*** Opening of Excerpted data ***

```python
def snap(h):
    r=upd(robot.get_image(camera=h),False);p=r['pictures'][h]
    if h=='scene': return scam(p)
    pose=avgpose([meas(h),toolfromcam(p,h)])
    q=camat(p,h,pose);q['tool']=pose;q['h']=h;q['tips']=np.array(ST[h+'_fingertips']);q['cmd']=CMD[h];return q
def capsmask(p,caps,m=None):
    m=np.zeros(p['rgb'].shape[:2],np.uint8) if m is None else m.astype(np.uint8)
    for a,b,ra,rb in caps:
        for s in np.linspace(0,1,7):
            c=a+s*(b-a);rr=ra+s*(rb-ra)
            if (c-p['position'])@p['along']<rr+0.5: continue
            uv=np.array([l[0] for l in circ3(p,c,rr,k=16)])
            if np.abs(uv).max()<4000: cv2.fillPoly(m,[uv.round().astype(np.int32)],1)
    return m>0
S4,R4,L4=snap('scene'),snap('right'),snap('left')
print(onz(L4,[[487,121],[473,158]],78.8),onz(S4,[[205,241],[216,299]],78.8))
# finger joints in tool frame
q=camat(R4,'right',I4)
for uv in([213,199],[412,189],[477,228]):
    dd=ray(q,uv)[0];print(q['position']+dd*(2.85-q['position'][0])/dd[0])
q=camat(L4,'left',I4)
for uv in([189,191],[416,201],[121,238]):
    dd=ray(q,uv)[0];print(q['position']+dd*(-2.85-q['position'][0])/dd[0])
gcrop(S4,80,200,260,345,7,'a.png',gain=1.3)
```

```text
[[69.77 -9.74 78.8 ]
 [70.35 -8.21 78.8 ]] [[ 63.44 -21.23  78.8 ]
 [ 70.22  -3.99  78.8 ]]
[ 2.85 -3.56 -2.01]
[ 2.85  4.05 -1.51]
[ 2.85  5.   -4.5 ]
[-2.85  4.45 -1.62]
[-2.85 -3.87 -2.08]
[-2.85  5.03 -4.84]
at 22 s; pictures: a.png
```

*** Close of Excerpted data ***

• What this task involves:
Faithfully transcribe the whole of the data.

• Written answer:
```python
def snap(h):
    r=upd(robot.get_image(camera=h),False);p=r['pictures'][h]
    if h=='scene': return scam(p)
    pose=avgpose([meas(h),toolfromcam(p,h)])
    q=camat(p,h,pose);q['tool']=pose;q['h']=h;q['tips']=np.array(ST[h+'_fingertips']);q['cmd']=CMD[h];return q
def capsmask(p,caps,m=None):
    m=np.zeros(p['rgb'].shape[:2],np.uint8) if m is None else m.astype(np.uint8)
    for a,b,ra,rb in caps:
        for s in np.linspace(0,1,7):
            c=a+s*(b-a);rr=ra+s*(rb-ra)
            if (c-p['position'])@p['along']<rr+0.5: continue
            uv=np.array([l[0] for l in circ3(p,c,rr,k=16)])
            if np.abs(uv).max()<4000: cv2.fillPoly(m,[uv.round().astype(np.int32)],1)
    return m>0
S4,R4,L4=snap('scene'),snap('right'),snap('left')
print(onz(L4,[[487,121],[473,158]],78.8),onz(S4,[[205,241],[216,299]],78.8))
# finger joints in tool frame
q=camat(R4,'right',I4)
for uv in([213,199],[412,189],[477,228]):
    dd=ray(q,uv)[0];print(q['position']+dd*(2.85-q['position'][0])/dd[0])
q=camat(L4,'left',I4)
for uv in([189,191],[416,201],[121,238]):
    dd=ray(q,uv)[0];print(q['position']+dd*(-2.85-q['position'][0])/dd[0])
gcrop(S4,80,200,260,345,7,'a.png',gain=1.3)
```

```text
[[69.77 -9.74 78.8 ]
 [70.35 -8.21 78.8 ]] [[ 63.44 -21.23  78.8 ]
 [ 70.22  -3.99  78.8 ]]
[ 2.85 -3.56 -2.01]
[ 2.85  4.05 -1.51]
[ 2.85  5.   -4.5 ]
[-2.85  4.45 -1.62]
[-2.85 -3.87 -2.08]
[-2.85  5.03 -4.84]
at 22 s; pictures: a.png
```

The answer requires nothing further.